Newton-le-Willows
- Full name: Newton-le-Willows Football Club
- Founded: 1885
- Dissolved: 1911
- Ground: Pied Bull Ground
| Home colours |

= Newton-le-Willows F.C. =

Newton-le-Willows F.C. was an association football club from Newton-le-Willows, Lancashire, active at the start of the 20th century.

==History==

The earliest record of the club is from the 1885–86 season, and it played mostly low-key local matches for its first decade. The club appeared to have won the Warrington Cup in 1897–98, with a 4–3 win over Witton Albion in the final. However Witton protested that one of the Newton players (Richard Lee) was ineligible, having only joined from Earlestown in April, and the protest was sustained; Witton won the replay 1–0 in extra-time at Dalton Bank, after an early Newtonian penalty was saved.

Newton joined the Liverpool Combination in time for the 1898–99 season. Two years later joined a league with a wider remit, namely The Combination, which covered much of the north-west of England. The club struggled at this higher level, finishing at or near the bottom of the table in its three seasons in the competition; a rare highlight was finishing as runner-up to Warrington A.F.C. in the Warrington Cup in 1901.

Before the 1903–04 season, the Combination was merged with the Lancashire League, and the club was placed in the second division in the new format. The step-up entitled the club to enter the FA Cup, and it did so for the first time in 1905–06, losing to Earlestown in a first qualifying round replay.

The new format did not give much respite to the club - after one mid-table finish, the club hovered around the bottom of the table for the next three seasons, surviving re-election by four votes in 1905, and in 1907–08 finished last out of 20 clubs. The club applied for re-election once more, but did not turn up to the annual general meeting to present its case, and duly failed to obtain re-admission.

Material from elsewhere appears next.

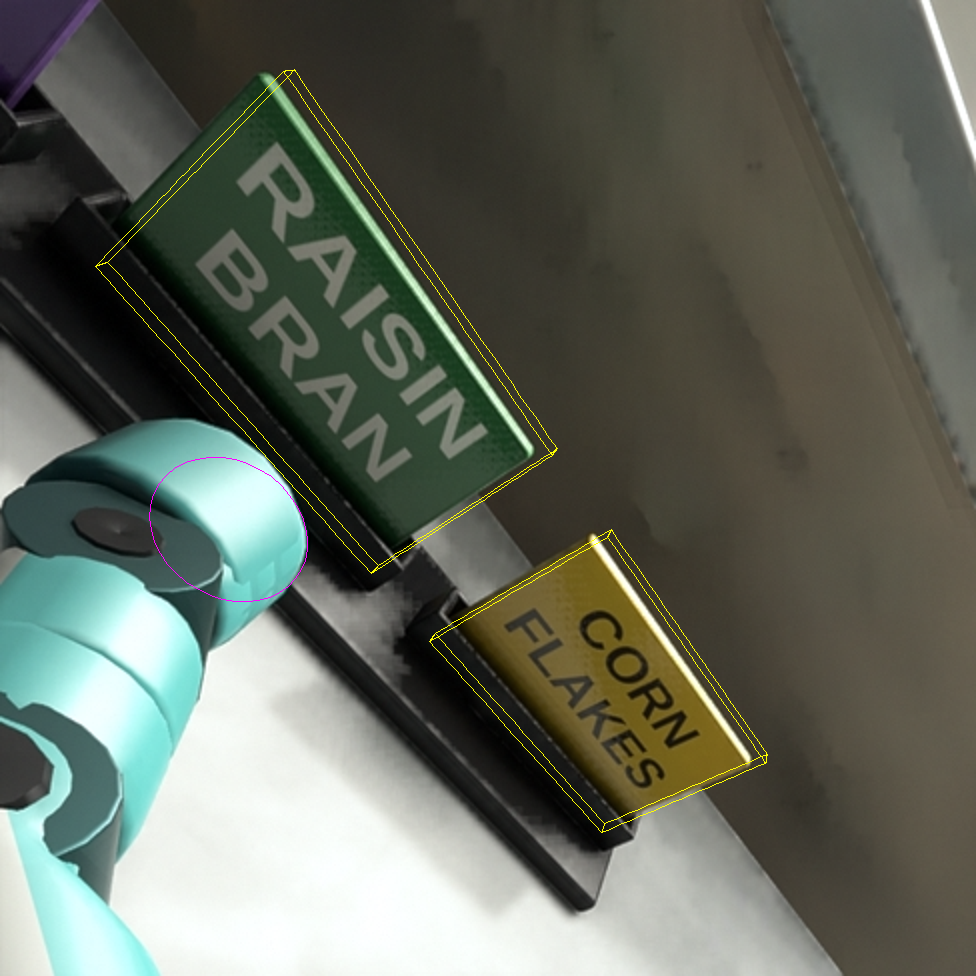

As a result, the club dropped into the Lancashire Alliance league for 1908–09, but struggled once more towards the bottom of the table, and it is last recorded playing at the end of 1910. The club had continued to enter the FA Cup until 1910–11, and never won a tie.

There was a brief revival of the club after the First World War and a current club plays in the Cheshire Association Football League.

==Colours==

The club wore red and white striped jerseys.

==Ground==

The club's ground was the Pied Bull Ground, behind the hotel of the same name, off Golborne Road. The highest known attendance was the "nearly 6,000" who saw the home side lose a derby to Earlestown 6–3 on 31 October 1903.